Rachmaninoff’s little music, which accompanied the credits, also preceded moments of history, such as the arrival of Soviet dissident Alexander Solzhenitsyn. In 1990, the host also welcomes Gabriel Matzneff, lightly described as a “pussy collector”. This extract came back to him like a boomerang in January 2020, with the publication of “Consent”, the story in which Vanessa Springora accused the writer of having abused her and her extreme youth. Pivot was part of a literary world which then overwhelmingly considered the seducer of teenage girls as one of its own.

At this moment, the host has just retiredand still, at 84, he still writes a column in the Journal du Dimanche and regularly publishes books, something he had always forbidden in his television years, from “Apostrophes” (1975-1990) to “ Bouillon de culture” (1991-2001), then “Double Jeu” (2002-2005).

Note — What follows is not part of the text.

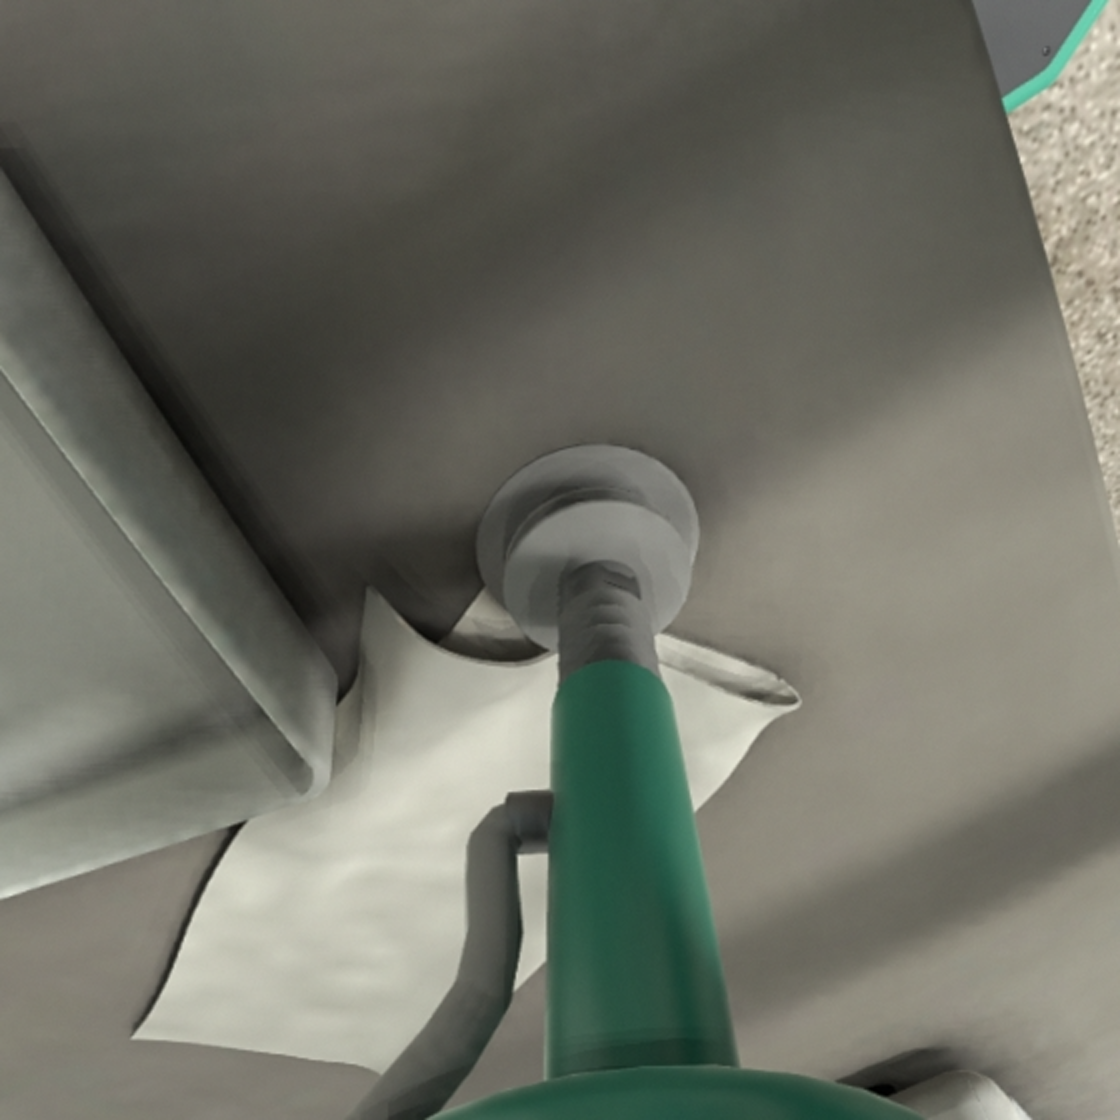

When he left the small screen, he was 70 years old and we believed in real goodbyes, but it was difficult to know him. The first non-writer elected to the Goncourt Academy in 2004, he became its president from 2014 to 2019. With a mischievous slogan: force the jurors to read! No more small arrangements between publishers.

A lover of words who became a star on Twitter

At a time when others are dropping out, Pivot is catching on to modernity by becoming one of the stars of Twitter, with his very early morning witticisms, long as regular as a train timetable, collected in a book, “Tweets are cats “. If he had become very discreet there since his illness, it is on this network that he found his fans to announce the release of his final book, in February 2022: “At the end of my life I feel so deeply this that I owe to the friendship that I praised it…” In 2015, he even went on stage to play “Help! The words ate me.”

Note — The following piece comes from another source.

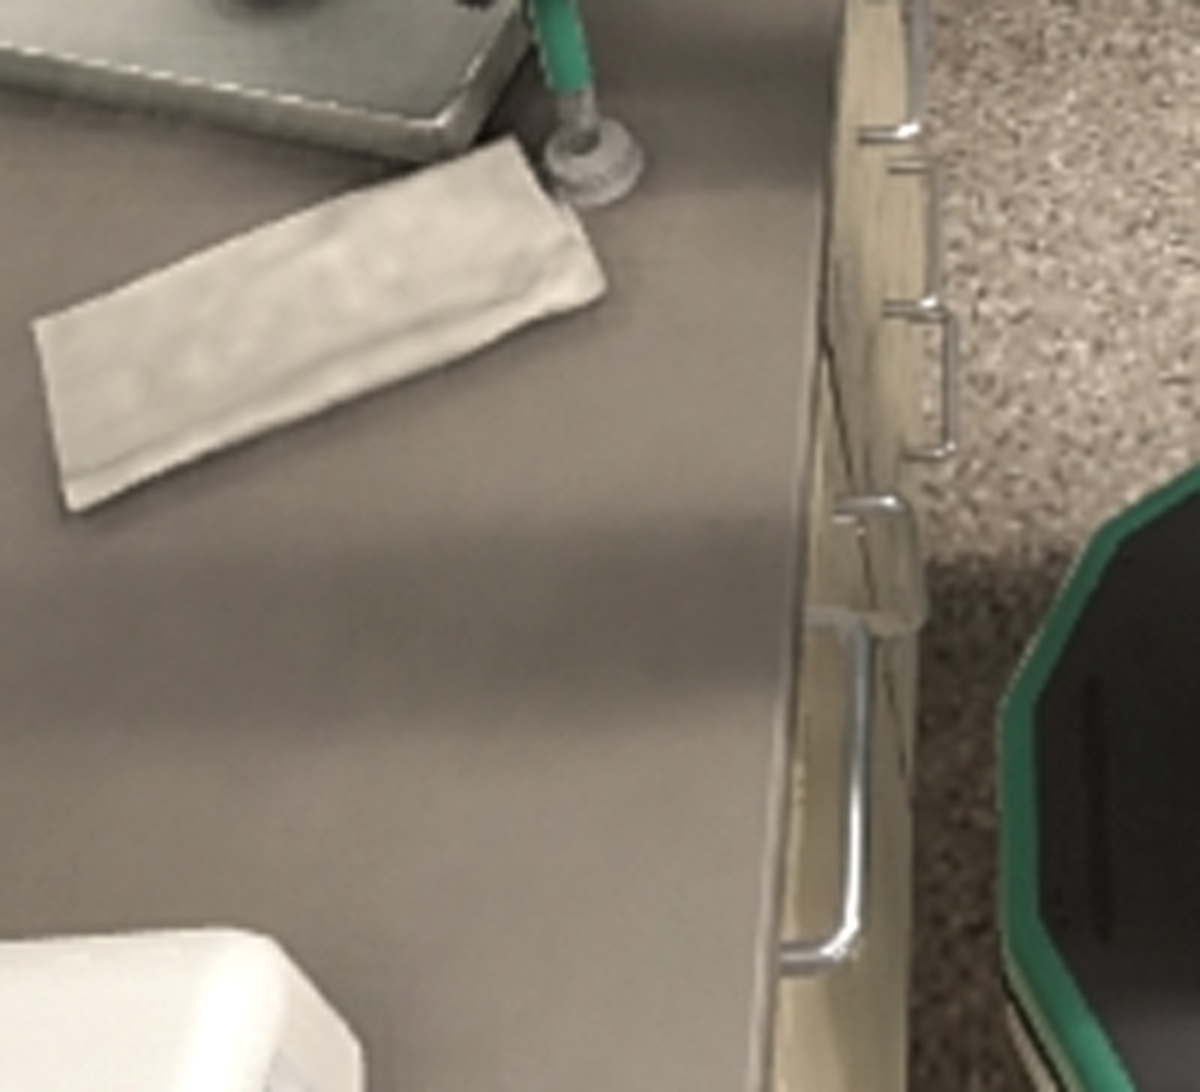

Bernard Pivot, here guest on Michel Drucker's Sunday show in 2011, was a fervent supporter of Saint-Étienne.
Bernard Pivot, here guest on Michel Drucker’s Sunday show in 2011, was a fervent supporter of Saint-Étienne.

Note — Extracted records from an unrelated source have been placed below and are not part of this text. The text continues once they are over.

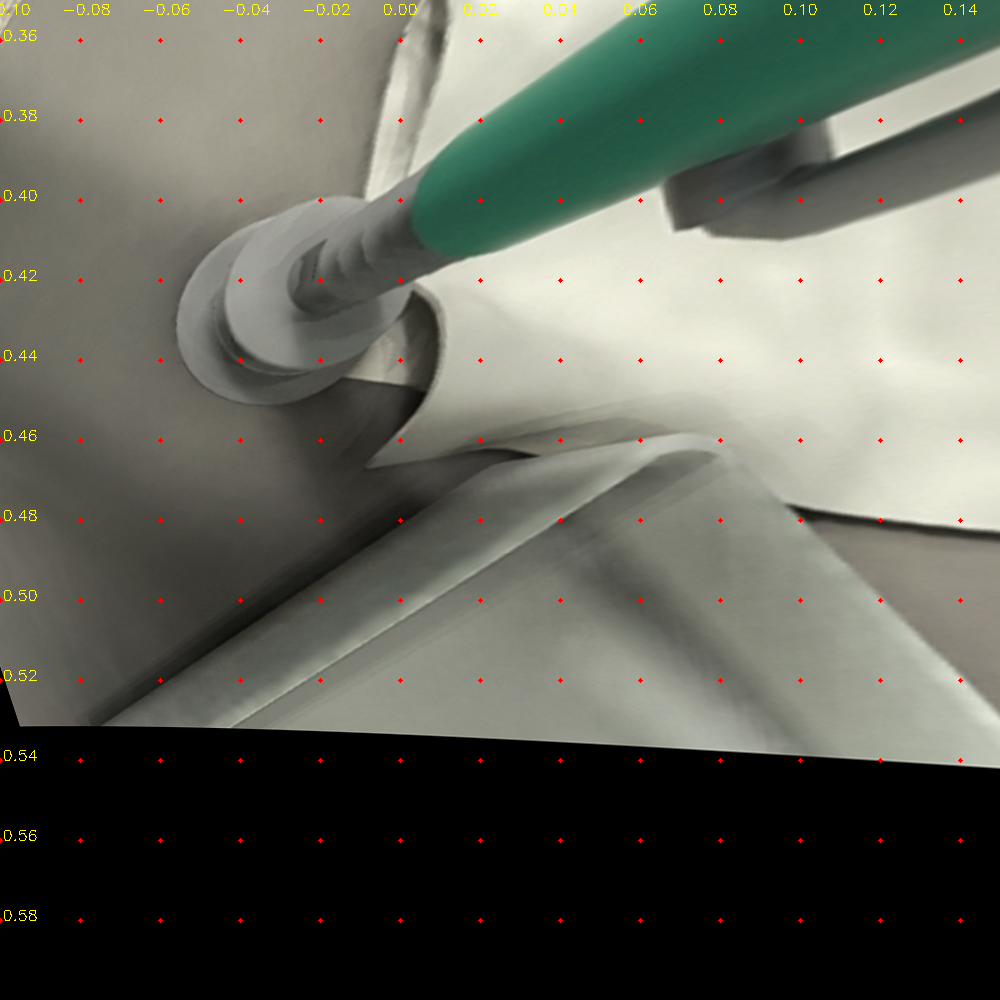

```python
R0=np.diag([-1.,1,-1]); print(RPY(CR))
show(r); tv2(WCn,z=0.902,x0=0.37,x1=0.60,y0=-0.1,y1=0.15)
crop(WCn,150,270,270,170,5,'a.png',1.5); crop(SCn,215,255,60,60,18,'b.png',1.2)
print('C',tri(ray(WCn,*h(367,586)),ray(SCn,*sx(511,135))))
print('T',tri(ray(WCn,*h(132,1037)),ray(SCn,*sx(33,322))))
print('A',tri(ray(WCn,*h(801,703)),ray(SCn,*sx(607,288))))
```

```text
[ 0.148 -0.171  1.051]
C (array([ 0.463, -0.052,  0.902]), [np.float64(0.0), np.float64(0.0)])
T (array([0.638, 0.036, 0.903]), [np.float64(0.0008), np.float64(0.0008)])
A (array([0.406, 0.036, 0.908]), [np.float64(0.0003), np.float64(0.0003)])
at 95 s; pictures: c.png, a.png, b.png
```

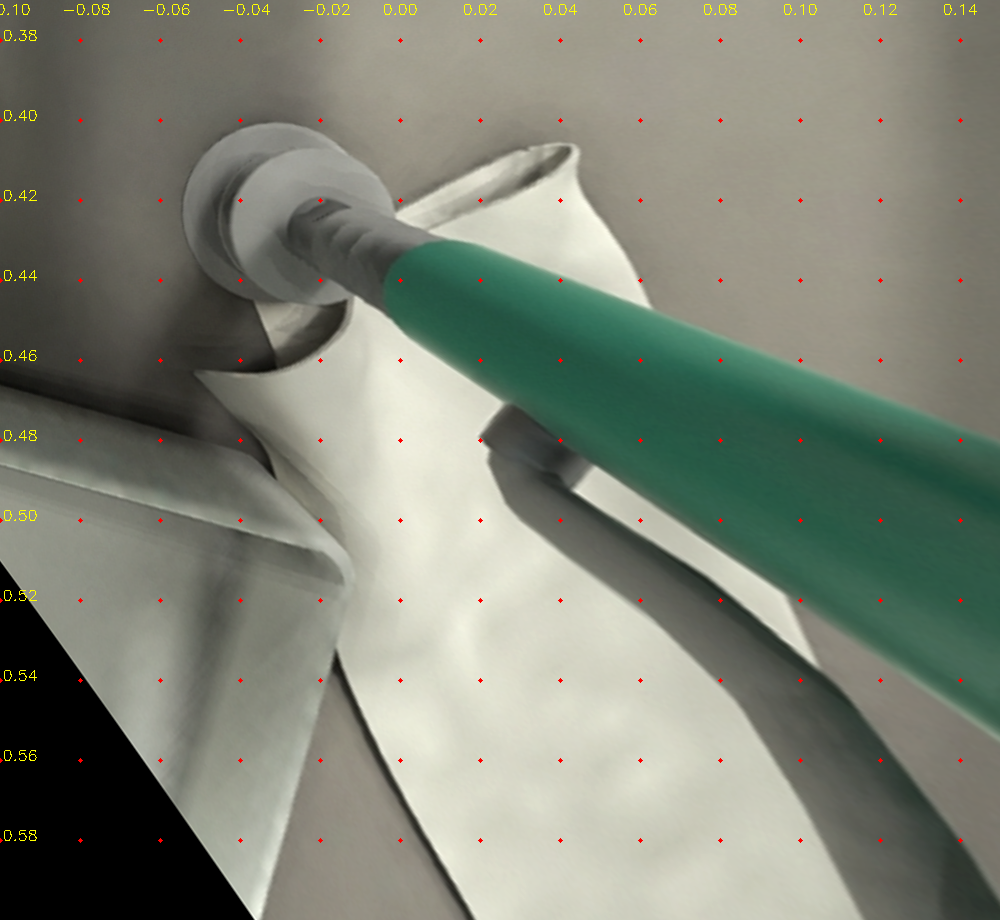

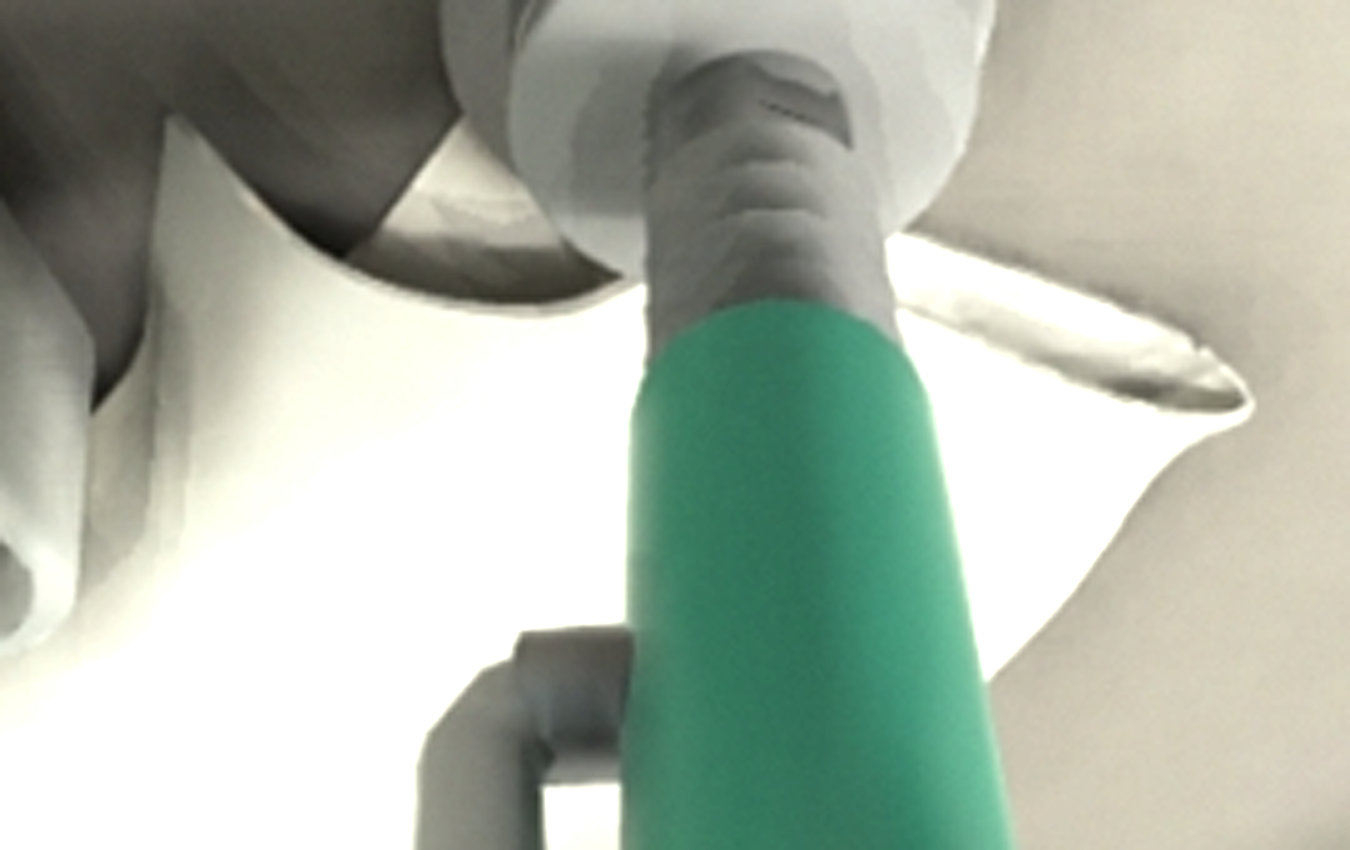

He never lost his boyish enthusiasm. In 2018, we met Bernard Pivot during a cruise organized for the media retirement of Jean-Michel Larqué, host on RMC and former captain of the Greens, a club of which the man of letters was a supporter all his life. He agrees to tell us about his passion for Saint-Étienne, when he learns that Rachid Mekhloufi, star of the club in the 1950s, is on board. He disappears like a cat, and goes to sit next to his idol.

Very shy, the president of Goncourt, then aged 83, religiously listened to his 84-year-old elder. Like an interview just for him. His very first show was called “Open the quotes”. How sad it is to close them. To the sound of Rachmaninov’s Piano Concerto No. 1, end credits.